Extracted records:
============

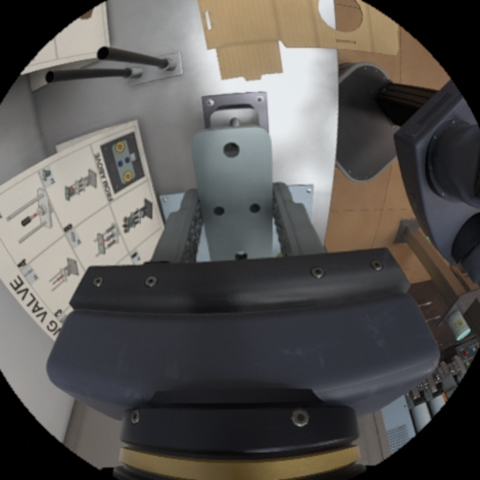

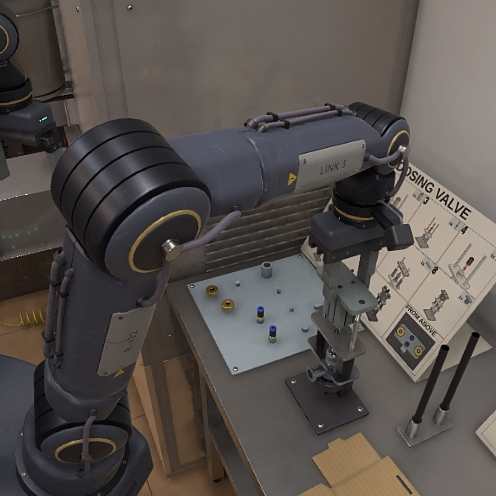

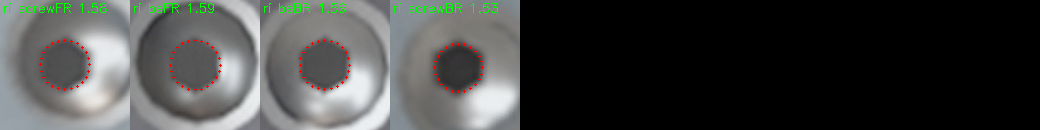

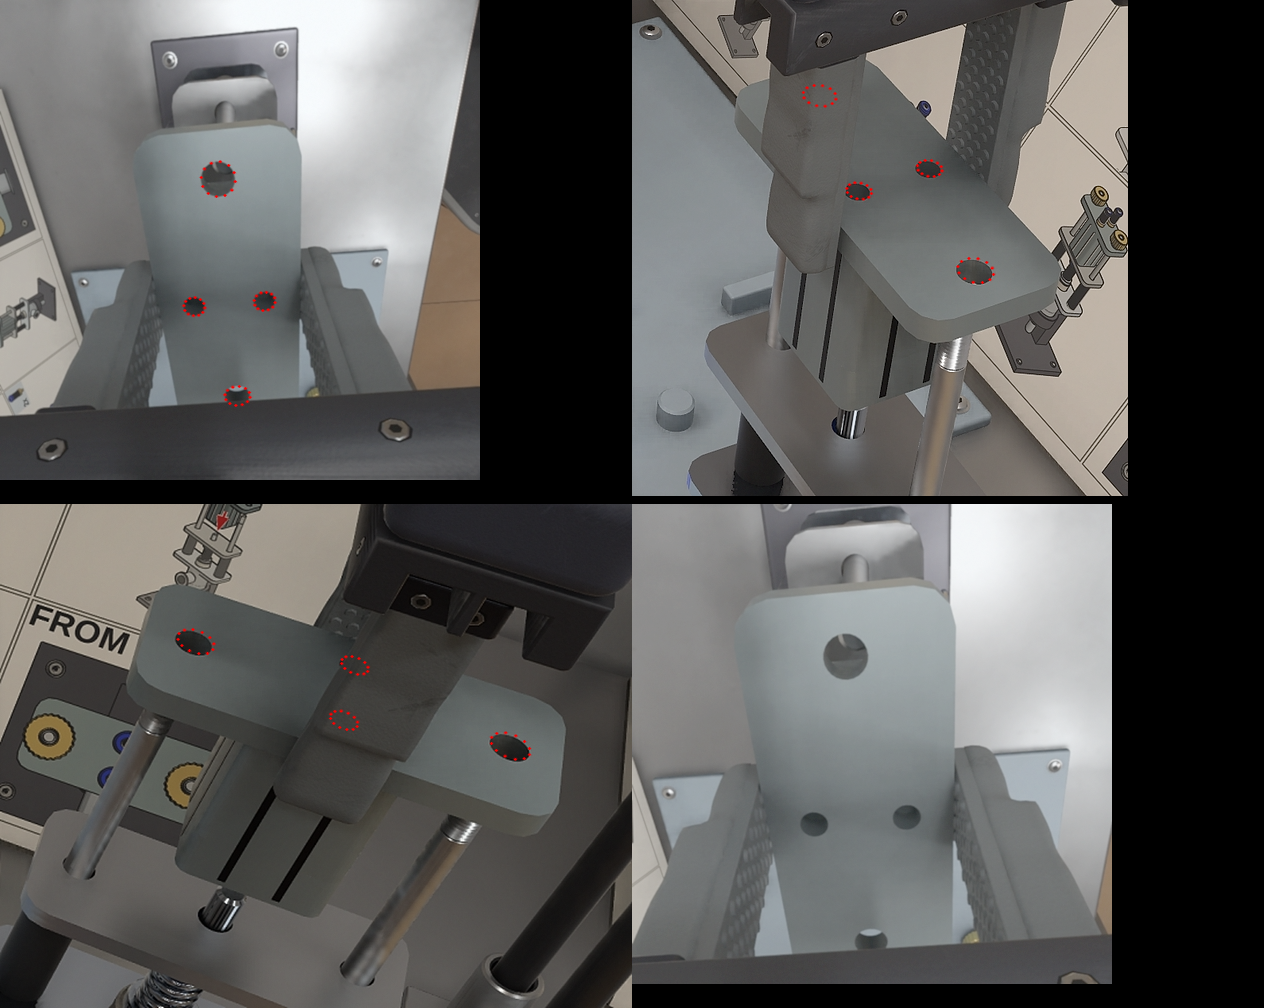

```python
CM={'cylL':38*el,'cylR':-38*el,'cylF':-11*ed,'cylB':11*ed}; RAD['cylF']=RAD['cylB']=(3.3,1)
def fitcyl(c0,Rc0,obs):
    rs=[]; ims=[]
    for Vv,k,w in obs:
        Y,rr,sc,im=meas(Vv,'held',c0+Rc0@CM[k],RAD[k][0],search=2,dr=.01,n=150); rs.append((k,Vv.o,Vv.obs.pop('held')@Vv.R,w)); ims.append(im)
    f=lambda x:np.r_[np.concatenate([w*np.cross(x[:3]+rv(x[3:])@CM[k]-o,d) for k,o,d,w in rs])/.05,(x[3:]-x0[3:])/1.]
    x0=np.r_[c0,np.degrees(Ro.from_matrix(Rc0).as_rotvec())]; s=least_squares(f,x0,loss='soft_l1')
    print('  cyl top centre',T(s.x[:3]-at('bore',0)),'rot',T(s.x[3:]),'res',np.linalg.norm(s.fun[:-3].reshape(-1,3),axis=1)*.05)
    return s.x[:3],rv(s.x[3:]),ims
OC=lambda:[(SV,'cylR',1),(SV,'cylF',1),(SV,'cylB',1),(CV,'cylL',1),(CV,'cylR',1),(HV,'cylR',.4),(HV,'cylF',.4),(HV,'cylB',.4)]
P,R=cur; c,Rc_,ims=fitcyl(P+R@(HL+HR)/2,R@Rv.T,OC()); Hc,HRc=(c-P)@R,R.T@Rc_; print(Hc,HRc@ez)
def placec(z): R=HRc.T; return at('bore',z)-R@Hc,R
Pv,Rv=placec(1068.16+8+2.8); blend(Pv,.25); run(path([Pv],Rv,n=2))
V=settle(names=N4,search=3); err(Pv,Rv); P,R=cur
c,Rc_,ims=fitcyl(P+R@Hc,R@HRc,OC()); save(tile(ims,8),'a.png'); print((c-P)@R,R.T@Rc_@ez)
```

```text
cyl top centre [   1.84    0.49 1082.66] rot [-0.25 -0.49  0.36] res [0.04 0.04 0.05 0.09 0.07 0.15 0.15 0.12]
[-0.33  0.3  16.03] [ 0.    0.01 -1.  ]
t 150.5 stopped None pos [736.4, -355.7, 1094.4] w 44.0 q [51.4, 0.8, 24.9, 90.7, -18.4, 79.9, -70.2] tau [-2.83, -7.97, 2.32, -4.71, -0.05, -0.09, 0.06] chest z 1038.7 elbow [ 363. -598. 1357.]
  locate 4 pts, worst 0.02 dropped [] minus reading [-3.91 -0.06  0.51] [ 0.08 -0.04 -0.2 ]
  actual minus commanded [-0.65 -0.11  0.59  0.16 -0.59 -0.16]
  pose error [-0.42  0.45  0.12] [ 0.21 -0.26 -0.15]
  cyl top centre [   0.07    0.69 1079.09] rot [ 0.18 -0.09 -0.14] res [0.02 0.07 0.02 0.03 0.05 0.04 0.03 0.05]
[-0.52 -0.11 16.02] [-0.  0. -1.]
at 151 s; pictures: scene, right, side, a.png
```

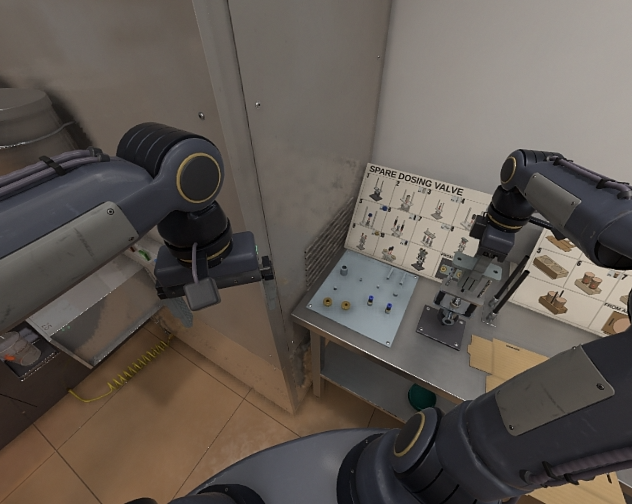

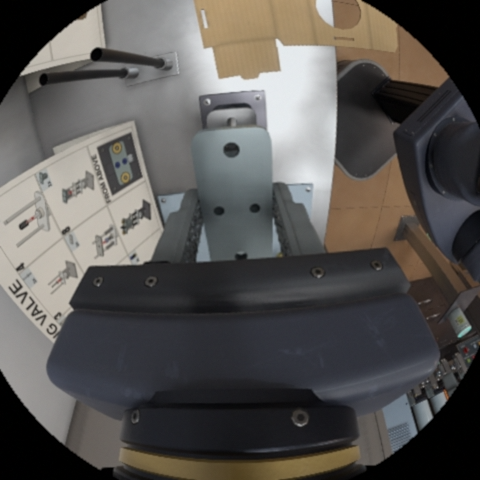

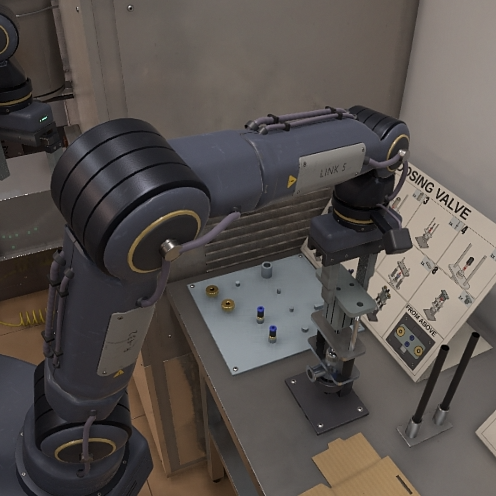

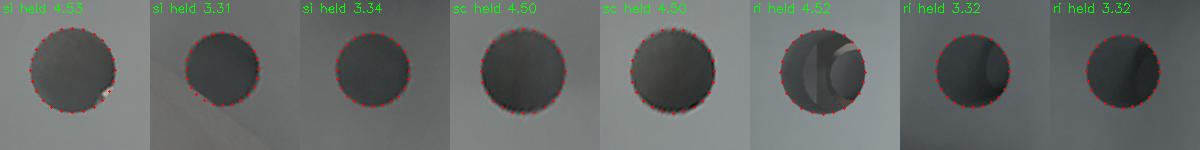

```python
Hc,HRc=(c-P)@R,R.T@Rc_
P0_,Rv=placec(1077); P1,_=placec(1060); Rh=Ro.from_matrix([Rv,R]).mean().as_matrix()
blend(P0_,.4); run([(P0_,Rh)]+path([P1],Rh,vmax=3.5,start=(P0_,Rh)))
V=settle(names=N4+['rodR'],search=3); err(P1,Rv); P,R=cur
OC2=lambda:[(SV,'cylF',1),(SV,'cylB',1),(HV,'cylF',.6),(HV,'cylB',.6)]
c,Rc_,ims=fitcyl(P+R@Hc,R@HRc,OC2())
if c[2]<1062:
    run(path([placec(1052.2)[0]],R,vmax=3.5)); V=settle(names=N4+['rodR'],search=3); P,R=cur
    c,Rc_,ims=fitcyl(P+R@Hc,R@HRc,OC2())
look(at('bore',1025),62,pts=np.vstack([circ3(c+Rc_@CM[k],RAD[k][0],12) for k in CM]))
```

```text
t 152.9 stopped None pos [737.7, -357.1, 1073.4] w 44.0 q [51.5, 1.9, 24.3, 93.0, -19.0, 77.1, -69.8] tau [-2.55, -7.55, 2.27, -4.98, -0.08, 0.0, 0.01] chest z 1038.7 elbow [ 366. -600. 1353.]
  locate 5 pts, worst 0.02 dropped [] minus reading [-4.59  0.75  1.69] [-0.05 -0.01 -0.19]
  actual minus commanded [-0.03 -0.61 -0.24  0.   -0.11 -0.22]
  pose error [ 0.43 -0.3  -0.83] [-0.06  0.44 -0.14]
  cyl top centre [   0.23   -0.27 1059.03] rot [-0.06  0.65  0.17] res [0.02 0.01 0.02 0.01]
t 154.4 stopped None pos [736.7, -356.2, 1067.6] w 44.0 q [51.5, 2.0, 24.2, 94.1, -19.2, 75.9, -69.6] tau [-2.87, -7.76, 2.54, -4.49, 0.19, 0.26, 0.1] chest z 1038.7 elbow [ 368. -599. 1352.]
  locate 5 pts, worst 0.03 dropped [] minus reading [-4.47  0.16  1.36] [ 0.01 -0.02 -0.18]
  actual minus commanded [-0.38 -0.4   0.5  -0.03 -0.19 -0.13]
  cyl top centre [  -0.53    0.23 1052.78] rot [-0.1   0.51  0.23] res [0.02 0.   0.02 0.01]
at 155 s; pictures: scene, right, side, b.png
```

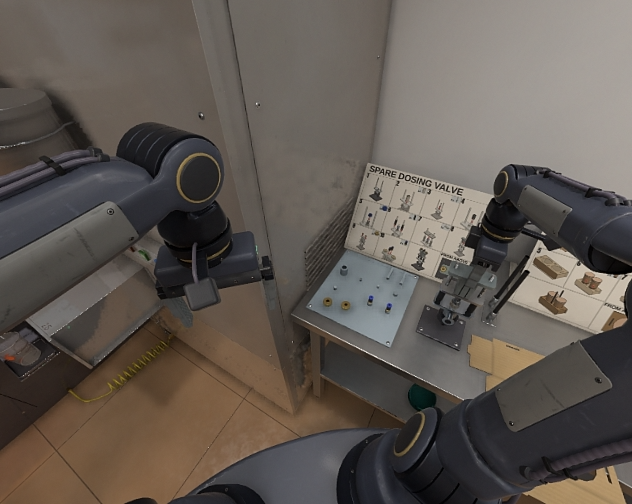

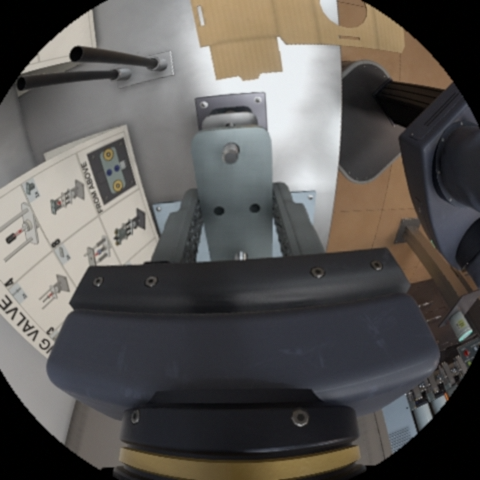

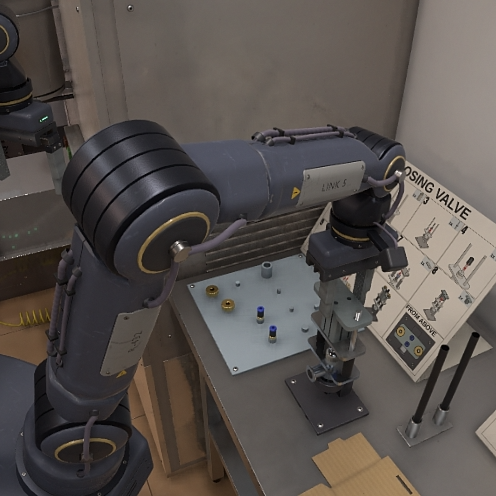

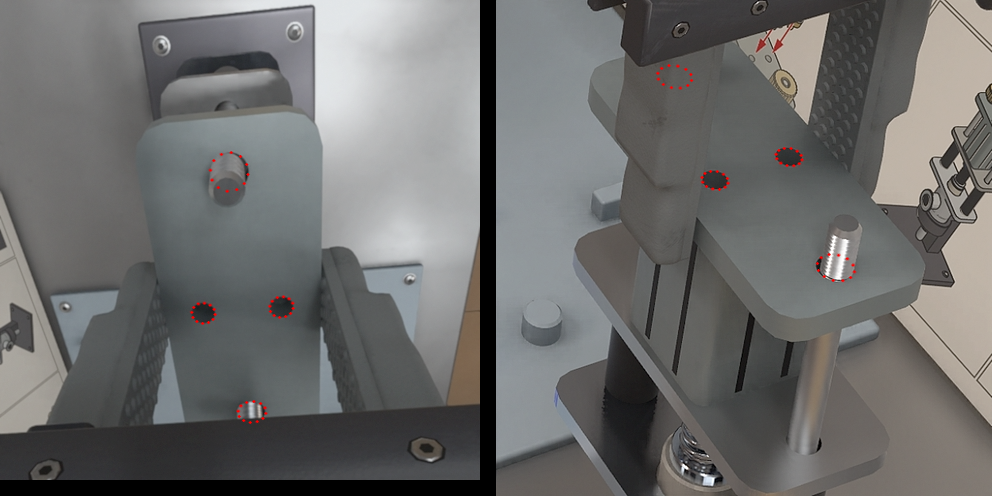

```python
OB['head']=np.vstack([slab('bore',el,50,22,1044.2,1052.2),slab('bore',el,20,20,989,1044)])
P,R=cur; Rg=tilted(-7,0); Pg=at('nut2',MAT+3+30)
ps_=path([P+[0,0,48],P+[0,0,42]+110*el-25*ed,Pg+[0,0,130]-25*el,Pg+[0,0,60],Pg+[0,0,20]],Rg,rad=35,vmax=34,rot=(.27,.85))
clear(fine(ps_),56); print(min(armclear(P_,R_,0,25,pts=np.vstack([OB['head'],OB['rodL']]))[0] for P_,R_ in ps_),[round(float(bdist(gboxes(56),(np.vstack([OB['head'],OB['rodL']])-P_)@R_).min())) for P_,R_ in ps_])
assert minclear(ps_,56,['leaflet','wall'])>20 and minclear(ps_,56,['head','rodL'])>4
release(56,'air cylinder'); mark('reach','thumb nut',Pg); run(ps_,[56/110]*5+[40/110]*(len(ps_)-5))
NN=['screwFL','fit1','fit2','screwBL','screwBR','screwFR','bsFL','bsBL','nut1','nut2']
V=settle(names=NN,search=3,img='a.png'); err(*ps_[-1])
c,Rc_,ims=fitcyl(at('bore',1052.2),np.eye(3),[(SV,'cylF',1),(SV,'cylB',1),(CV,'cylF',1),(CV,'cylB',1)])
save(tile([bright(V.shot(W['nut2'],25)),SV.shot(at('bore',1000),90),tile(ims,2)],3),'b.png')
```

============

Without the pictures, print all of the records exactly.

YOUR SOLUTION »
```python
CM={'cylL':38*el,'cylR':-38*el,'cylF':-11*ed,'cylB':11*ed}; RAD['cylF']=RAD['cylB']=(3.3,1)
def fitcyl(c0,Rc0,obs):
    rs=[]; ims=[]
    for Vv,k,w in obs:
        Y,rr,sc,im=meas(Vv,'held',c0+Rc0@CM[k],RAD[k][0],search=2,dr=.01,n=150); rs.append((k,Vv.o,Vv.obs.pop('held')@Vv.R,w)); ims.append(im)
    f=lambda x:np.r_[np.concatenate([w*np.cross(x[:3]+rv(x[3:])@CM[k]-o,d) for k,o,d,w in rs])/.05,(x[3:]-x0[3:])/1.]
    x0=np.r_[c0,np.degrees(Ro.from_matrix(Rc0).as_rotvec())]; s=least_squares(f,x0,loss='soft_l1')
    print('  cyl top centre',T(s.x[:3]-at('bore',0)),'rot',T(s.x[3:]),'res',np.linalg.norm(s.fun[:-3].reshape(-1,3),axis=1)*.05)
    return s.x[:3],rv(s.x[3:]),ims
OC=lambda:[(SV,'cylR',1),(SV,'cylF',1),(SV,'cylB',1),(CV,'cylL',1),(CV,'cylR',1),(HV,'cylR',.4),(HV,'cylF',.4),(HV,'cylB',.4)]
P,R=cur; c,Rc_,ims=fitcyl(P+R@(HL+HR)/2,R@Rv.T,OC()); Hc,HRc=(c-P)@R,R.T@Rc_; print(Hc,HRc@ez)
def placec(z): R=HRc.T; return at('bore',z)-R@Hc,R
Pv,Rv=placec(1068.16+8+2.8); blend(Pv,.25); run(path([Pv],Rv,n=2))
V=settle(names=N4,search=3); err(Pv,Rv); P,R=cur
c,Rc_,ims=fitcyl(P+R@Hc,R@HRc,OC()); save(tile(ims,8),'a.png'); print((c-P)@R,R.T@Rc_@ez)
```

```text
cyl top centre [   1.84    0.49 1082.66] rot [-0.25 -0.49  0.36] res [0.04 0.04 0.05 0.09 0.07 0.15 0.15 0.12]
[-0.33  0.3  16.03] [ 0.    0.01 -1.  ]
t 150.5 stopped None pos [736.4, -355.7, 1094.4] w 44.0 q [51.4, 0.8, 24.9, 90.7, -18.4, 79.9, -70.2] tau [-2.83, -7.97, 2.32, -4.71, -0.05, -0.09, 0.06] chest z 1038.7 elbow [ 363. -598. 1357.]
  locate 4 pts, worst 0.02 dropped [] minus reading [-3.91 -0.06  0.51] [ 0.08 -0.04 -0.2 ]
  actual minus commanded [-0.65 -0.11  0.59  0.16 -0.59 -0.16]
  pose error [-0.42  0.45  0.12] [ 0.21 -0.26 -0.15]
  cyl top centre [   0.07    0.69 1079.09] rot [ 0.18 -0.09 -0.14] res [0.02 0.07 0.02 0.03 0.05 0.04 0.03 0.05]
[-0.52 -0.11 16.02] [-0.  0. -1.]
at 151 s; pictures: scene, right, side, a.png
```





```python
Hc,HRc=(c-P)@R,R.T@Rc_
P0_,Rv=placec(1077); P1,_=placec(1060); Rh=Ro.from_matrix([Rv,R]).mean().as_matrix()
blend(P0_,.4); run([(P0_,Rh)]+path([P1],Rh,vmax=3.5,start=(P0_,Rh)))
V=settle(names=N4+['rodR'],search=3); err(P1,Rv); P,R=cur
OC2=lambda:[(SV,'cylF',1),(SV,'cylB',1),(HV,'cylF',.6),(HV,'cylB',.6)]
c,Rc_,ims=fitcyl(P+R@Hc,R@HRc,OC2())
if c[2]<1062:
    run(path([placec(1052.2)[0]],R,vmax=3.5)); V=settle(names=N4+['rodR'],search=3); P,R=cur
    c,Rc_,ims=fitcyl(P+R@Hc,R@HRc,OC2())
look(at('bore',1025),62,pts=np.vstack([circ3(c+Rc_@CM[k],RAD[k][0],12) for k in CM]))
```

```text
t 152.9 stopped None pos [737.7, -357.1, 1073.4] w 44.0 q [51.5, 1.9, 24.3, 93.0, -19.0, 77.1, -69.8] tau [-2.55, -7.55, 2.27, -4.98, -0.08, 0.0, 0.01] chest z 1038.7 elbow [ 366. -600. 1353.]
  locate 5 pts, worst 0.02 dropped [] minus reading [-4.59  0.75  1.69] [-0.05 -0.01 -0.19]
  actual minus commanded [-0.03 -0.61 -0.24  0.   -0.11 -0.22]
  pose error [ 0.43 -0.3  -0.83] [-0.06  0.44 -0.14]
  cyl top centre [   0.23   -0.27 1059.03] rot [-0.06  0.65  0.17] res [0.02 0.01 0.02 0.01]
t 154.4 stopped None pos [736.7, -356.2, 1067.6] w 44.0 q [51.5, 2.0, 24.2, 94.1, -19.2, 75.9, -69.6] tau [-2.87, -7.76, 2.54, -4.49, 0.19, 0.26, 0.1] chest z 1038.7 elbow [ 368. -599. 1352.]
  locate 5 pts, worst 0.03 dropped [] minus reading [-4.47  0.16  1.36] [ 0.01 -0.02 -0.18]
  actual minus commanded [-0.38 -0.4   0.5  -0.03 -0.19 -0.13]
  cyl top centre [  -0.53    0.23 1052.78] rot [-0.1   0.51  0.23] res [0.02 0.   0.02 0.01]
at 155 s; pictures: scene, right, side, b.png
```





```python
OB['head']=np.vstack([slab('bore',el,50,22,1044.2,1052.2),slab('bore',el,20,20,989,1044)])
P,R=cur; Rg=tilted(-7,0); Pg=at('nut2',MAT+3+30)
ps_=path([P+[0,0,48],P+[0,0,42]+110*el-25*ed,Pg+[0,0,130]-25*el,Pg+[0,0,60],Pg+[0,0,20]],Rg,rad=35,vmax=34,rot=(.27,.85))
clear(fine(ps_),56); print(min(armclear(P_,R_,0,25,pts=np.vstack([OB['head'],OB['rodL']]))[0] for P_,R_ in ps_),[round(float(bdist(gboxes(56),(np.vstack([OB['head'],OB['rodL']])-P_)@R_).min())) for P_,R_ in ps_])
assert minclear(ps_,56,['leaflet','wall'])>20 and minclear(ps_,56,['head','rodL'])>4
release(56,'air cylinder'); mark('reach','thumb nut',Pg); run(ps_,[56/110]*5+[40/110]*(len(ps_)-5))
NN=['screwFL','fit1','fit2','screwBL','screwBR','screwFR','bsFL','bsBL','nut1','nut2']
V=settle(names=NN,search=3,img='a.png'); err(*ps_[-1])
c,Rc_,ims=fitcyl(at('bore',1052.2),np.eye(3),[(SV,'cylF',1),(SV,'cylB',1),(CV,'cylF',1),(CV,'cylB',1)])
save(tile([bright(V.shot(W['nut2'],25)),SV.shot(at('bore',1000),90),tile(ims,2)],3),'b.png')
```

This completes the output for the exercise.